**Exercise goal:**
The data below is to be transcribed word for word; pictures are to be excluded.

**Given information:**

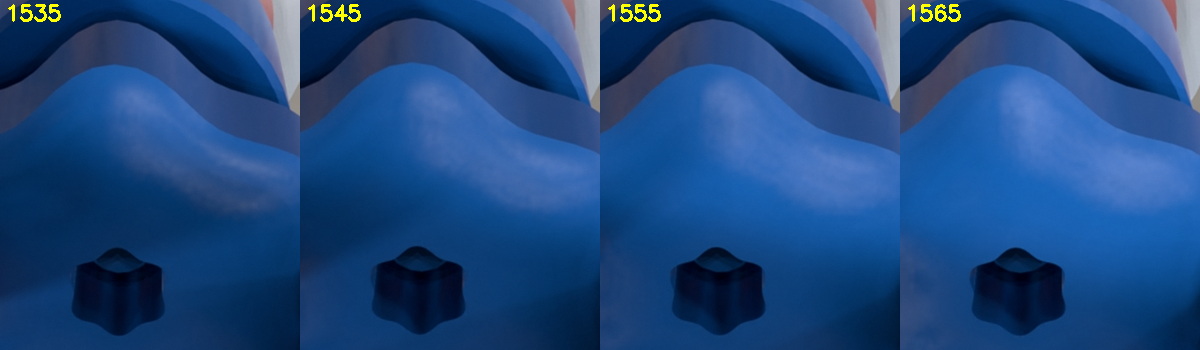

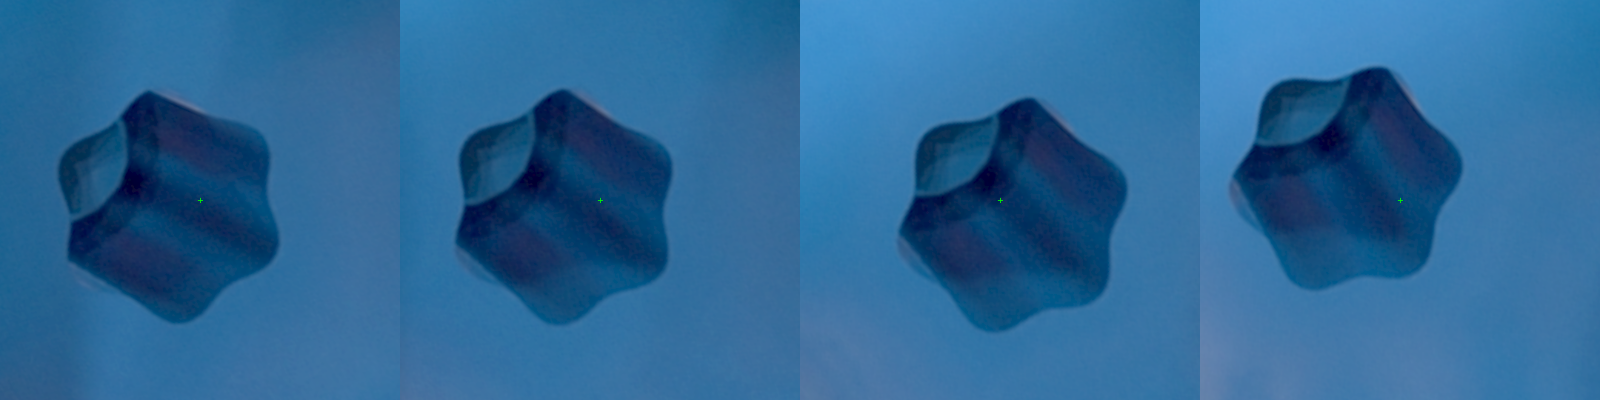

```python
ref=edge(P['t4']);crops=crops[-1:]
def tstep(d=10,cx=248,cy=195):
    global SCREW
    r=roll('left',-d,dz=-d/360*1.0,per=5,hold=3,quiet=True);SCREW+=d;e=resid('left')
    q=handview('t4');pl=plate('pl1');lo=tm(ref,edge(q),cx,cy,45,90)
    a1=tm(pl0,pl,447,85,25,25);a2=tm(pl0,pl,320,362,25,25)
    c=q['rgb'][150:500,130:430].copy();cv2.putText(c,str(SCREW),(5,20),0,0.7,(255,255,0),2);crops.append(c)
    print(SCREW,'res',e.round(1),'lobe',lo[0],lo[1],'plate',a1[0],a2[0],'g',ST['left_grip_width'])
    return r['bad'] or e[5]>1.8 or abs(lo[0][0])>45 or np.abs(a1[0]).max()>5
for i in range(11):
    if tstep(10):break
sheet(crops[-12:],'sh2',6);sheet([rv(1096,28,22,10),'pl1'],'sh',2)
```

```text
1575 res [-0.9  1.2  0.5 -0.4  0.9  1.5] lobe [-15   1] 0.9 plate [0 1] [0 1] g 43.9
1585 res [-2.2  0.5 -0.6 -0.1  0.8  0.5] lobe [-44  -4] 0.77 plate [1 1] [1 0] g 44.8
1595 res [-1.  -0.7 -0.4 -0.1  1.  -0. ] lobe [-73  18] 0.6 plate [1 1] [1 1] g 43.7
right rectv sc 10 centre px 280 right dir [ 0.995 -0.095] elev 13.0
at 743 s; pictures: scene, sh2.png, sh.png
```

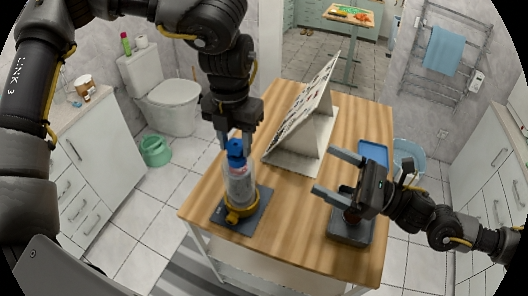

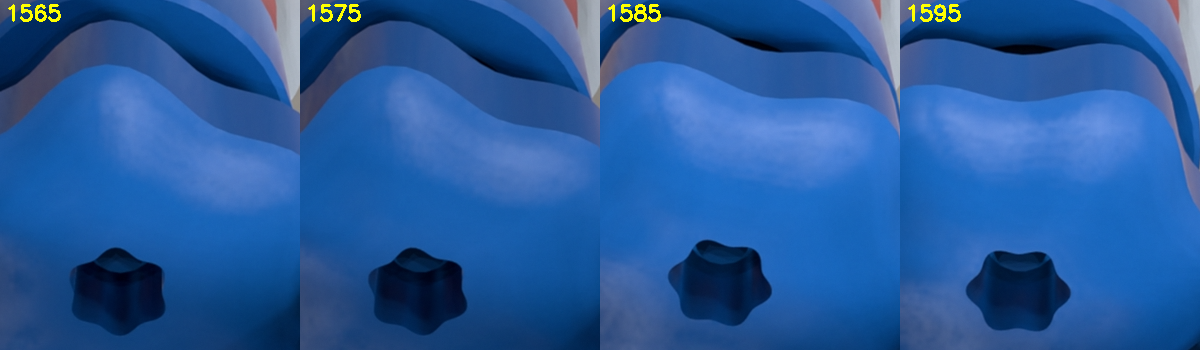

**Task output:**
```python
ref=edge(P['t4']);crops=crops[-1:]
def tstep(d=10,cx=248,cy=195):
    global SCREW
    r=roll('left',-d,dz=-d/360*1.0,per=5,hold=3,quiet=True);SCREW+=d;e=resid('left')
    q=handview('t4');pl=plate('pl1');lo=tm(ref,edge(q),cx,cy,45,90)
    a1=tm(pl0,pl,447,85,25,25);a2=tm(pl0,pl,320,362,25,25)
    c=q['rgb'][150:500,130:430].copy();cv2.putText(c,str(SCREW),(5,20),0,0.7,(255,255,0),2);crops.append(c)
    print(SCREW,'res',e.round(1),'lobe',lo[0],lo[1],'plate',a1[0],a2[0],'g',ST['left_grip_width'])
    return r['bad'] or e[5]>1.8 or abs(lo[0][0])>45 or np.abs(a1[0]).max()>5
for i in range(11):
    if tstep(10):break
sheet(crops[-12:],'sh2',6);sheet([rv(1096,28,22,10),'pl1'],'sh',2)
```

```text
1575 res [-0.9  1.2  0.5 -0.4  0.9  1.5] lobe [-15   1] 0.9 plate [0 1] [0 1] g 43.9
1585 res [-2.2  0.5 -0.6 -0.1  0.8  0.5] lobe [-44  -4] 0.77 plate [1 1] [1 0] g 44.8
1595 res [-1.  -0.7 -0.4 -0.1  1.  -0. ] lobe [-73  18] 0.6 plate [1 1] [1 1] g 43.7
right rectv sc 10 centre px 280 right dir [ 0.995 -0.095] elev 13.0
at 743 s; pictures: scene, sh2.png, sh.png
```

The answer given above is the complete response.